Duydum ki nişanlanmışsın. Geldiğinde yanıma gelmedin ama ben senin haberlerini aldım. Çok sevindim evladım. İnşallah bir ömür mutlu olursunuz. Hak ettiğin değeri görürsün. Nişanlın çok şanslı bir kız. Bakıyorum da nişanlın dan bahsedince gözlerinin içi gülmeye başladı. Dilcan sultan nın İpek ten bahsetmesiyle içimi bir huzur kaplamıştı. Tam konuşmaya başlayacaktım ki arkamdan gelen gürültüyle ayağı kalkıp arkamı döndüm. Gözlerim ilk önce yere düşen fiskos masasına takıldı. Üzerindeki büyük vazo yerle bir olmuş kırıkları etrafa dağılmıştı. Bakışlarımı kapını önünde dikilen kişiye çevirdim.
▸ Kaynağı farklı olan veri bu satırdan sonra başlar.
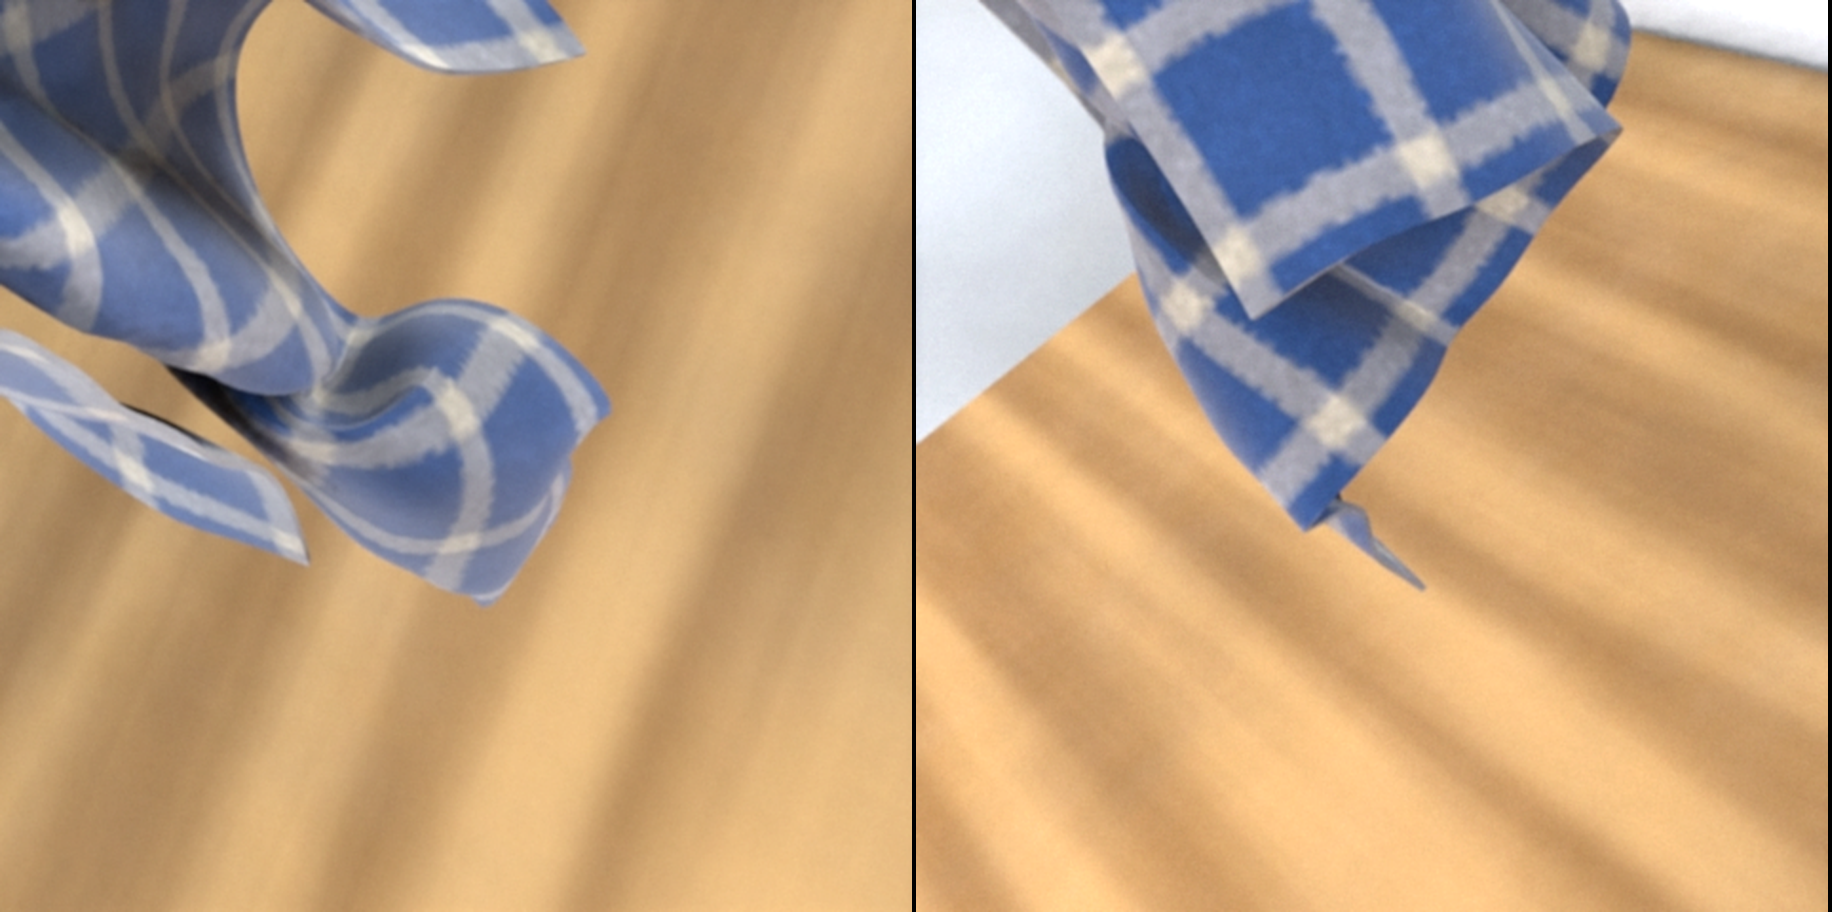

Karşımda öldü diye bildiğim, senelerce acı çektiğim, beni yaşayan ölüye çeviren, hergün onun hasreti ile yüreğim bin parça olurken, hayatına istediği gibi devam eden, herşeyi yalan olan kadın duruyordu. Beni beklemiyor olacak ki korku ve şaşakınlıkla bana bakıyordu.